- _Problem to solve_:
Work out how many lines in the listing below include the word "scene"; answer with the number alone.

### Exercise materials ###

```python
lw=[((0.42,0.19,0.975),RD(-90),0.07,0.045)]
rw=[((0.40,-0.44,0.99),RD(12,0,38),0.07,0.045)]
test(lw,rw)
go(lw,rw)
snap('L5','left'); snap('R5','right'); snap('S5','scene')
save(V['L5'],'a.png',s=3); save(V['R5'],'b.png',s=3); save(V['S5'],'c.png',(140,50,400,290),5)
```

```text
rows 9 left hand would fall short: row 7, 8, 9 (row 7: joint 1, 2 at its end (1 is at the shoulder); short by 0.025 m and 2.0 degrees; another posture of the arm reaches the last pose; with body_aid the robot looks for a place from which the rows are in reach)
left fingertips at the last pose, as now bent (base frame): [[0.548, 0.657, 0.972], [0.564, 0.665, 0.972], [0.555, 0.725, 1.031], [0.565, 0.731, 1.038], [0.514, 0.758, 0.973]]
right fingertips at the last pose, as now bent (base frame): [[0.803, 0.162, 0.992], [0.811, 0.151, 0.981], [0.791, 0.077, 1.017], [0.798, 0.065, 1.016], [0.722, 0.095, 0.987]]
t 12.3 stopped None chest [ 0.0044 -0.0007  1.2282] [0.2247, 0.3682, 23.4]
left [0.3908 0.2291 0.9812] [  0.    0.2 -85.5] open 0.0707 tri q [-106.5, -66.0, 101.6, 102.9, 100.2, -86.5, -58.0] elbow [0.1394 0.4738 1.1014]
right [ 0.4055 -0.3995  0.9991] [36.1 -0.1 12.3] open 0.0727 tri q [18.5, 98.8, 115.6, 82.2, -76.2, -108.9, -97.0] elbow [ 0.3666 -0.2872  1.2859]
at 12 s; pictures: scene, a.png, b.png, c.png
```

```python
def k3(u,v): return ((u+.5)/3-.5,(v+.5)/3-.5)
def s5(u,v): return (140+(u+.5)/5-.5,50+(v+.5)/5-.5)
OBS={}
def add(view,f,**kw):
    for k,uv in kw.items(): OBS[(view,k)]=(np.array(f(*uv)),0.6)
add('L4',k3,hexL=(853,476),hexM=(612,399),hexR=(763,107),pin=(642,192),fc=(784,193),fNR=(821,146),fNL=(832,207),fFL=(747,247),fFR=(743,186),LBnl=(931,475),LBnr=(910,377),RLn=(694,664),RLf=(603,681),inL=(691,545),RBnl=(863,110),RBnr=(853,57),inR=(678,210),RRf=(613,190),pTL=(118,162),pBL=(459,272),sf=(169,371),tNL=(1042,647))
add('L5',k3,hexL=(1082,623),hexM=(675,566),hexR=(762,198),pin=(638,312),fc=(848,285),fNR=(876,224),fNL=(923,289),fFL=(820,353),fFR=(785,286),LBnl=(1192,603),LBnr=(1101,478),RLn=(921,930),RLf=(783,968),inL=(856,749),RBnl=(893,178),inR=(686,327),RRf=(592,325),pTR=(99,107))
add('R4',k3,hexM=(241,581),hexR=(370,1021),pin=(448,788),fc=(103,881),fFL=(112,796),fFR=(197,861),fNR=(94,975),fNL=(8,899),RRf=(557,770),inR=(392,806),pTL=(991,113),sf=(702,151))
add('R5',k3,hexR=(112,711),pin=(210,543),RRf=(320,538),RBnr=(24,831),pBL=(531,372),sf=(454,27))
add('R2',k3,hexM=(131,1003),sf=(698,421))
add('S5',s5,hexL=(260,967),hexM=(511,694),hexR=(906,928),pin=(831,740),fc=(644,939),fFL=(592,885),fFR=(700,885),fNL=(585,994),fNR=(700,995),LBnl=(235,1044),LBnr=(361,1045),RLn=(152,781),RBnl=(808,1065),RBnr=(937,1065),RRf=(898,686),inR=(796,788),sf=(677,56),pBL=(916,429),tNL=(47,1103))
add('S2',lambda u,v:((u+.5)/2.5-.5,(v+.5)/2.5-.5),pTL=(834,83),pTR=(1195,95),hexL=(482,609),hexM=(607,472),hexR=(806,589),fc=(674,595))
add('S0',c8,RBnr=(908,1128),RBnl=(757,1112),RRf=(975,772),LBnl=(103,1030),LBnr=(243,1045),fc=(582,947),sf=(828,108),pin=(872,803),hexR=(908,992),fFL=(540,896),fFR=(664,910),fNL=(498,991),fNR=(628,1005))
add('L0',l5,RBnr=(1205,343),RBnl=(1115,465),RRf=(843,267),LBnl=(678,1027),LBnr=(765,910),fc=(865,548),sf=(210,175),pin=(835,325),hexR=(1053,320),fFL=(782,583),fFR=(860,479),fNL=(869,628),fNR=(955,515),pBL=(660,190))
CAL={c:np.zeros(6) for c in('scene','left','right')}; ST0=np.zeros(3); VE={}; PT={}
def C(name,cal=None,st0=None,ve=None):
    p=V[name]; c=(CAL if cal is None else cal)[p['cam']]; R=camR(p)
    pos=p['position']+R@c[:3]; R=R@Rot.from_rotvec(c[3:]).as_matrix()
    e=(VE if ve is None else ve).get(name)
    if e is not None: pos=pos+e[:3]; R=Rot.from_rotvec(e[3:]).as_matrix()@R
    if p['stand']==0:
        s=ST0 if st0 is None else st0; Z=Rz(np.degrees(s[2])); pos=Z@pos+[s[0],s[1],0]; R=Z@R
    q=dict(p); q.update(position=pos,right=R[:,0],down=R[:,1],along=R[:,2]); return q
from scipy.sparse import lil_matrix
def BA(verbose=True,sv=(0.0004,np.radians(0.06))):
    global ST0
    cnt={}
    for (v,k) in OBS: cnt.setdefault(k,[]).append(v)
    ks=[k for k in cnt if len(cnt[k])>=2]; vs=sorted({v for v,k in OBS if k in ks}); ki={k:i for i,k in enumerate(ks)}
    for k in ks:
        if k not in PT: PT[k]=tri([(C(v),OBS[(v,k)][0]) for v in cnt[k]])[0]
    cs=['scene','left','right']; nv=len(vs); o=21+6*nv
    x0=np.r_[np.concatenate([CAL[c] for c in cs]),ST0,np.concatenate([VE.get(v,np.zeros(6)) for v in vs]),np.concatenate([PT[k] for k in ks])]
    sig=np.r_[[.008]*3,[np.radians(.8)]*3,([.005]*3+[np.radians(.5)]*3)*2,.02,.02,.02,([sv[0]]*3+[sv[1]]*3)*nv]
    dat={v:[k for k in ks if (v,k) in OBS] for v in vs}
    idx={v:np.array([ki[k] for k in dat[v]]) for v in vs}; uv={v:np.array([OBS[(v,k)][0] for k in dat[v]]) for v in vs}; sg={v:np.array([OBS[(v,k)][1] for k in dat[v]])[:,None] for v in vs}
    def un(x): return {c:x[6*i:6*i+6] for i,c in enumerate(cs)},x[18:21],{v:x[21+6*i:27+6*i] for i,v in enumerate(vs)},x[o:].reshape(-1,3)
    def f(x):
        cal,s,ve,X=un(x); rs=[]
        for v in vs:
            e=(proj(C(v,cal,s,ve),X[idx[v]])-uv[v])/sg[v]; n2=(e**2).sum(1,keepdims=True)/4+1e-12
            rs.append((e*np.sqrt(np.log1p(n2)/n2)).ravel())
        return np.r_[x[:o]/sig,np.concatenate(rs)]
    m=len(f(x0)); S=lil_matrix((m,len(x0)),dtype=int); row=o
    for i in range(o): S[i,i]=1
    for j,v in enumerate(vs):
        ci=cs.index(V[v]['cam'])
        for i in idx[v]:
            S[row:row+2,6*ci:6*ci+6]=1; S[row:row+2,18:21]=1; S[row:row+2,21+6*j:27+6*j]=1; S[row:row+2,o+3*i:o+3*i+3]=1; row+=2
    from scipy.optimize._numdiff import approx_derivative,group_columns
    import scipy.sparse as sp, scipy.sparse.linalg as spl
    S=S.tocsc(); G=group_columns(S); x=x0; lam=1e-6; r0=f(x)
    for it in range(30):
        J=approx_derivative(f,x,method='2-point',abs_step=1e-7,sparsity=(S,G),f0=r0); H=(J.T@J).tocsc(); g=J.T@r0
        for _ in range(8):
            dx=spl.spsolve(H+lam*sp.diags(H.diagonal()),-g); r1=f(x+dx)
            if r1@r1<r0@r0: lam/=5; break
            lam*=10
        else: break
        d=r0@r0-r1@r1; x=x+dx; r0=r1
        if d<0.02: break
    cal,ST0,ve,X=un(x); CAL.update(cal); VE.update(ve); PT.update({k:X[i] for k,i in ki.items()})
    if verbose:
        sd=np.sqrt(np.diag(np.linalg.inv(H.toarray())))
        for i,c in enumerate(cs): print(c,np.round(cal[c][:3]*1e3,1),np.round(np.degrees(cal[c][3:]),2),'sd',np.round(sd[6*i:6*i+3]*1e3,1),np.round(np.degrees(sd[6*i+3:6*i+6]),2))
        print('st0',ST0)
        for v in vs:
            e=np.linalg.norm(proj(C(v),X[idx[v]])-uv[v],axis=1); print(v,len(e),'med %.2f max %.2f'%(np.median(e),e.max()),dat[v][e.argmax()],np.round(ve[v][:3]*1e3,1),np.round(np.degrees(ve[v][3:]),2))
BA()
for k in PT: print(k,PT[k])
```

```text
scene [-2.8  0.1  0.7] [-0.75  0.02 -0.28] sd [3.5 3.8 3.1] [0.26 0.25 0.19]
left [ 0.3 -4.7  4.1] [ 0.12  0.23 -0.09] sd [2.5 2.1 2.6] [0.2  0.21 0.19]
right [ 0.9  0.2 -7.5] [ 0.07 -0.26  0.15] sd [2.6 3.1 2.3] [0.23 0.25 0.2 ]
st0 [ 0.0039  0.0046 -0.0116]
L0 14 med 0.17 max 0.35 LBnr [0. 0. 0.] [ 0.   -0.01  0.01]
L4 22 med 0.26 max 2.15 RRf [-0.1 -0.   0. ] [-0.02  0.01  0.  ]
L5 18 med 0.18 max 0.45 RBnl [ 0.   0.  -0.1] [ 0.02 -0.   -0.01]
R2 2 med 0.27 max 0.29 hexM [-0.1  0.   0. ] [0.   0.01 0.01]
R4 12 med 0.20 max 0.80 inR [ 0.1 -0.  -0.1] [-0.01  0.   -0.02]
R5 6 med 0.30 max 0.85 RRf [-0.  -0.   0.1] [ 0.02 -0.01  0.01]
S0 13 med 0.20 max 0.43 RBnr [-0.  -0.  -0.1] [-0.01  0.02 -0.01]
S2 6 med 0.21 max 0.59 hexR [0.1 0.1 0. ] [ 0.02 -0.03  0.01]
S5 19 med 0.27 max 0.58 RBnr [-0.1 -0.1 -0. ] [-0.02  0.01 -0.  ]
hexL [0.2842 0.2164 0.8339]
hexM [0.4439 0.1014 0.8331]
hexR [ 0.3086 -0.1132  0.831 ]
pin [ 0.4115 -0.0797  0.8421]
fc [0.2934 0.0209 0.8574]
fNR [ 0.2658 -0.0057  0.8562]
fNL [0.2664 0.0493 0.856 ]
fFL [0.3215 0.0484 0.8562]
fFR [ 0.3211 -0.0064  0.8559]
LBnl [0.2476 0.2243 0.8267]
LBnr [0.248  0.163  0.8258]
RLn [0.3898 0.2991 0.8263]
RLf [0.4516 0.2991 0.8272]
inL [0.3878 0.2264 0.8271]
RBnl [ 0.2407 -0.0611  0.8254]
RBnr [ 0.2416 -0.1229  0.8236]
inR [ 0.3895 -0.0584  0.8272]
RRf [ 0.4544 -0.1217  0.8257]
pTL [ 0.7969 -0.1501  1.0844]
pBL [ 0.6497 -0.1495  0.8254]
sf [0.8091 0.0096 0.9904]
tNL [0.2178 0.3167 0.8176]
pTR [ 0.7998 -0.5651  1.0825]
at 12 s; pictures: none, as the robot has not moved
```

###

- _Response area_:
5